Considérant que saisi d'une demande d'interprétation de l'alinéa 3 de l'article 5 de la loi du 10 juillet 1991 par le président du bureau d'aide juridictionnelle de Paris, le garde des sceaux, ministre de la justice a pu, sans excéder ses compétences, rappeler qu'en vertu des dispositions précitées, les avantages en nature dont peuvent bénéficier les demandeurs du fait d'un hébergement habituel chez des tiers doivent être pris en compte dans l'appréciation de leur situation financière ; qu'en énumérant ces avantages en nature, il n'a pas méconnu le sens et la portée de l'article 5 de la loi du 10 juillet 1991, lequel vise la prise en compte des ressources de toute nature dont le demandeur a directement ou indirectement la jouissance ou la libre disposition, ces ressources devant être distinguées des revenus des hébergeants qui ne sauraient être pris en compte dans l'appréciation de la situation financière du demandeur ; que cette interprétation ne méconnaît pas davantage la convention européenne de sauvegarde des droits de l'homme et des libertés fondamentales et notamment ses articles 6, 8 et 14 ;

Considérant qu'il résulte de ce qui précède que les requérants ne sont pas fondés à demander l'annulation de la dernière phrase du deuxième alinéa du 3) de la lettre du 10 juillet 1997 du garde des sceaux, ministre de la justice ;

Sur les conclusions à fin d'injonction :

Considérant que la présente décision, qui rejette les conclusions à fin d'annulation des requêtes, n'appelle aucune mesure d'exécution ; que, par suite, les conclusions susanalysées ne peuvent être accueillies ;

Sur les conclusions tendant à l'application de l'article L. 761-1 du code de justice administrative :

Considérant que les dispositions de l'article L. 761-1 du code de justice administrative font obstacle à ce que l'Etat, qui n'est pas, dans la présente instance, la partie perdante, soit condamné à payer aux requérants la somme que ceux-ci demandent au titre des frais exposés par eux et non compris dans les dépens ;

D E C I D E :

--------------

Article 1er : Les requêtes de MM. Y... et A sont rejetées.

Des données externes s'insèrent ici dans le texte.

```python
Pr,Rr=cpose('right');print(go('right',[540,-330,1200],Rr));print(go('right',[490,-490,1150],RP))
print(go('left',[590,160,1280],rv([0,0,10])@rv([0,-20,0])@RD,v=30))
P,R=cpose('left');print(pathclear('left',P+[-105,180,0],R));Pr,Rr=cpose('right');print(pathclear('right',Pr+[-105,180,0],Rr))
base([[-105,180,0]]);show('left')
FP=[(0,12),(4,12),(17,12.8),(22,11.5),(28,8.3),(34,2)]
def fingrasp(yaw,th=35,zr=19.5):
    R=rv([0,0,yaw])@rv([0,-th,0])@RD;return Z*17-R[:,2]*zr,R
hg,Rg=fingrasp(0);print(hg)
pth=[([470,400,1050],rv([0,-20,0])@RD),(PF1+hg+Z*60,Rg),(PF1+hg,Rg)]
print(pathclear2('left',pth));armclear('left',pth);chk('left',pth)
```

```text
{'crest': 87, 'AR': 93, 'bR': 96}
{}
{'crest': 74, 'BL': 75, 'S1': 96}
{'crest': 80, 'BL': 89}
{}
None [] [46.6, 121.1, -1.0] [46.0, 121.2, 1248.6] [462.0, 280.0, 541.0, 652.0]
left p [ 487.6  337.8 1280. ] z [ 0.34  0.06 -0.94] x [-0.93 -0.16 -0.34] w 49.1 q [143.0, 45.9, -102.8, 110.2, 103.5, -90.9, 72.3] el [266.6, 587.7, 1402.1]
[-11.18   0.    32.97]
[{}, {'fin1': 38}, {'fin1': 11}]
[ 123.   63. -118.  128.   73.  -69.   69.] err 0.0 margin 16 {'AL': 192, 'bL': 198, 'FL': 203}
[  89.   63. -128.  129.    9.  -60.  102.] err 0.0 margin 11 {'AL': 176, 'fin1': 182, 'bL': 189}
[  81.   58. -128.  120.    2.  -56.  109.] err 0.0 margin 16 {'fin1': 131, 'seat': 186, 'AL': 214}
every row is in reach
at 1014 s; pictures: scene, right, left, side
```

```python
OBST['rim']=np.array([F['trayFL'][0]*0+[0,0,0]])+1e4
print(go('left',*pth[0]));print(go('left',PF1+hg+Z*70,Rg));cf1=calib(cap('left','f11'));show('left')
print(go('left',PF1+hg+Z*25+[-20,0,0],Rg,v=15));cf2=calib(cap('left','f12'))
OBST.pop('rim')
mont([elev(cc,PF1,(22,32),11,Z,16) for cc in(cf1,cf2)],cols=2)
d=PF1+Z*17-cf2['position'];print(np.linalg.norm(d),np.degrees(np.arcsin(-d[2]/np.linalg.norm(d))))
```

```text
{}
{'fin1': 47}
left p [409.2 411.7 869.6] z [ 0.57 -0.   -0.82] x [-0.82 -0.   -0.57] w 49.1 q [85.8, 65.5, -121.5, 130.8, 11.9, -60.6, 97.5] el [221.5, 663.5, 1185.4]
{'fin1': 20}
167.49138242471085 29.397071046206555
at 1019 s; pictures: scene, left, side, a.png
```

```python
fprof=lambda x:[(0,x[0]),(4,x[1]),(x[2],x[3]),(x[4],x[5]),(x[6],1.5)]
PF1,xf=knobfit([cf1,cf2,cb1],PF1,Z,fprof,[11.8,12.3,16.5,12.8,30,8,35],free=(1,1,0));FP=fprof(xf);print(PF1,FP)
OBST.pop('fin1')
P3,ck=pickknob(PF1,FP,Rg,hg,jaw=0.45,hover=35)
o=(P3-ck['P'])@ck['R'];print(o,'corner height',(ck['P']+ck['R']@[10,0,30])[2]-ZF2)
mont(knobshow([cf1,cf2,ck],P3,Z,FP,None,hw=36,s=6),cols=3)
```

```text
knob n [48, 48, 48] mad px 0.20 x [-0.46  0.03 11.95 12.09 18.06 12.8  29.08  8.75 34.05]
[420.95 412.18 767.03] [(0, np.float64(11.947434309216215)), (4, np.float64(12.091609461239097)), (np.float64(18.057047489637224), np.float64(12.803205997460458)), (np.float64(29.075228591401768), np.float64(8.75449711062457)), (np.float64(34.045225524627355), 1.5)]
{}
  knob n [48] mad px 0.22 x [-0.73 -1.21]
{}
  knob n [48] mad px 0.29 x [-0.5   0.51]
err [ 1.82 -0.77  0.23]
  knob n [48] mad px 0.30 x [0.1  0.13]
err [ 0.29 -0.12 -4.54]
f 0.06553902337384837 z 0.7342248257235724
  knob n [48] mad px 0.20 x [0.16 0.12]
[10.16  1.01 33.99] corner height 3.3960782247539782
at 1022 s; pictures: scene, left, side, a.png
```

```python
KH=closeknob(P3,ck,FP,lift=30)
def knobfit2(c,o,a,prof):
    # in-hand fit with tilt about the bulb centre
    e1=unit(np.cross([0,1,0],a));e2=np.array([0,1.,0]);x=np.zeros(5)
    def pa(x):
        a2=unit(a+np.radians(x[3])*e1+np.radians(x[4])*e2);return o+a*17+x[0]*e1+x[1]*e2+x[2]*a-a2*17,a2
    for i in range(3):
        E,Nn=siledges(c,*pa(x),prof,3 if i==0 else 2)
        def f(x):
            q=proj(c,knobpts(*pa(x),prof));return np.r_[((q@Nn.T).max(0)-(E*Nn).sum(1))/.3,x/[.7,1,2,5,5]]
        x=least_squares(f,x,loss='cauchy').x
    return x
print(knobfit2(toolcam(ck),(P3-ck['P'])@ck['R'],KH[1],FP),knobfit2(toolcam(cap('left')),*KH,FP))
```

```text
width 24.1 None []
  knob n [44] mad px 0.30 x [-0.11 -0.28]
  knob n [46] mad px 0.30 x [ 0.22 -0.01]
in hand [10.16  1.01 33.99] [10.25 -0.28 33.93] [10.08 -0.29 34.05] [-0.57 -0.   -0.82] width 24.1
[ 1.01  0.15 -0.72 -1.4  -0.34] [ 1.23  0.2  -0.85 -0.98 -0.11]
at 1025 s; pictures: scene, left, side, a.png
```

Article 2 : La présente décision sera notifiée à M. Lago X, à M. X... A et au garde des sceaux, ministre de la justice.


Synthèse
Formation : 8eme et 3eme sous-sections reunies
Numéro d'arrêt : 224370
Date de la décision : 19/03/2003
Sens de l'arrêt : Rejet
Type d'affaire : Administrative
Type de recours : Excès de pouvoir

Analyses

JURIDICTIONS ADMINISTRATIVES ET JUDICIAIRES - RÈGLES GÉNÉRALES DE PROCÉDURE - AIDE JURIDICTIONNELLE - NOTE DU GARDE DES SCEAUX PRÉVOYANT LA PRISE EN COMPTE DES AVANTAGES EN NATURE RÉSULTANT DE L'HÉBERGEMENT CHEZ DES TIERS DANS L'APPRÉCIATION DE LA SITUATION FINANCIÈRE DU DEMANDEUR - LÉGALITÉ - EXISTENCE [RJ1].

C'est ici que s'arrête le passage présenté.